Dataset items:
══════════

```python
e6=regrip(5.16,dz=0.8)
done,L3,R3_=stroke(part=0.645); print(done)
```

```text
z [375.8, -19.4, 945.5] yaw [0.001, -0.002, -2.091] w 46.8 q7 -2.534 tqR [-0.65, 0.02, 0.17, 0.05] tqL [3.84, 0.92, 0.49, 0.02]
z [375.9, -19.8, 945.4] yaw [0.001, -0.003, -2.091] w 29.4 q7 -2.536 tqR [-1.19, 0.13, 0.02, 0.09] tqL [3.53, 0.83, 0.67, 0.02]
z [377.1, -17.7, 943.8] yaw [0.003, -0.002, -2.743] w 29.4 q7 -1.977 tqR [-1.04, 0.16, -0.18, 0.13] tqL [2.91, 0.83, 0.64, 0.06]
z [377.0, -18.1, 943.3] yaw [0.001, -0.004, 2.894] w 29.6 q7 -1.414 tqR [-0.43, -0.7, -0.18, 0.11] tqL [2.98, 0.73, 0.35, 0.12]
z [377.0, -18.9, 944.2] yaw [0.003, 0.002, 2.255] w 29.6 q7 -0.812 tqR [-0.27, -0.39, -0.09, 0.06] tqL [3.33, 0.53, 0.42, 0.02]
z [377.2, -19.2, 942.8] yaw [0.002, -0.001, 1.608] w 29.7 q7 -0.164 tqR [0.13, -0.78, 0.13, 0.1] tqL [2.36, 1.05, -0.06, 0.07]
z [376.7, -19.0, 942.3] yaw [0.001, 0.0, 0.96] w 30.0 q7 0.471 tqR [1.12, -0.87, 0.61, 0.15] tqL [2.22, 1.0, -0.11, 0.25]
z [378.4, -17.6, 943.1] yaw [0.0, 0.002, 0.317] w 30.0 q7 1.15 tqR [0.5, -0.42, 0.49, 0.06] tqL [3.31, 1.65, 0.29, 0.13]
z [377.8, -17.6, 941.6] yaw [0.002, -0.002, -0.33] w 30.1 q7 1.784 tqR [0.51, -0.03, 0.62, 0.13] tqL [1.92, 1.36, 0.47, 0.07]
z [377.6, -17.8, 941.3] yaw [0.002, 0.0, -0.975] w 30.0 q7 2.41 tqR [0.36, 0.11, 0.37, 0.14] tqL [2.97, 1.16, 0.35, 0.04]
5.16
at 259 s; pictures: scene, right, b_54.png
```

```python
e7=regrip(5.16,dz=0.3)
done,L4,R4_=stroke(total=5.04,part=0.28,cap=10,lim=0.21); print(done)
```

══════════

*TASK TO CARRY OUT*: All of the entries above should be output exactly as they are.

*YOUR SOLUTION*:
```python
e6=regrip(5.16,dz=0.8)
done,L3,R3_=stroke(part=0.645); print(done)
```

```text
z [375.8, -19.4, 945.5] yaw [0.001, -0.002, -2.091] w 46.8 q7 -2.534 tqR [-0.65, 0.02, 0.17, 0.05] tqL [3.84, 0.92, 0.49, 0.02]
z [375.9, -19.8, 945.4] yaw [0.001, -0.003, -2.091] w 29.4 q7 -2.536 tqR [-1.19, 0.13, 0.02, 0.09] tqL [3.53, 0.83, 0.67, 0.02]
z [377.1, -17.7, 943.8] yaw [0.003, -0.002, -2.743] w 29.4 q7 -1.977 tqR [-1.04, 0.16, -0.18, 0.13] tqL [2.91, 0.83, 0.64, 0.06]
z [377.0, -18.1, 943.3] yaw [0.001, -0.004, 2.894] w 29.6 q7 -1.414 tqR [-0.43, -0.7, -0.18, 0.11] tqL [2.98, 0.73, 0.35, 0.12]
z [377.0, -18.9, 944.2] yaw [0.003, 0.002, 2.255] w 29.6 q7 -0.812 tqR [-0.27, -0.39, -0.09, 0.06] tqL [3.33, 0.53, 0.42, 0.02]
z [377.2, -19.2, 942.8] yaw [0.002, -0.001, 1.608] w 29.7 q7 -0.164 tqR [0.13, -0.78, 0.13, 0.1] tqL [2.36, 1.05, -0.06, 0.07]
z [376.7, -19.0, 942.3] yaw [0.001, 0.0, 0.96] w 30.0 q7 0.471 tqR [1.12, -0.87, 0.61, 0.15] tqL [2.22, 1.0, -0.11, 0.25]
z [378.4, -17.6, 943.1] yaw [0.0, 0.002, 0.317] w 30.0 q7 1.15 tqR [0.5, -0.42, 0.49, 0.06] tqL [3.31, 1.65, 0.29, 0.13]
z [377.8, -17.6, 941.6] yaw [0.002, -0.002, -0.33] w 30.1 q7 1.784 tqR [0.51, -0.03, 0.62, 0.13] tqL [1.92, 1.36, 0.47, 0.07]
z [377.6, -17.8, 941.3] yaw [0.002, 0.0, -0.975] w 30.0 q7 2.41 tqR [0.36, 0.11, 0.37, 0.14] tqL [2.97, 1.16, 0.35, 0.04]
5.16
at 259 s; pictures: scene, right, b_54.png
```

```python
e7=regrip(5.16,dz=0.3)
done,L4,R4_=stroke(total=5.04,part=0.28,cap=10,lim=0.21); print(done)
```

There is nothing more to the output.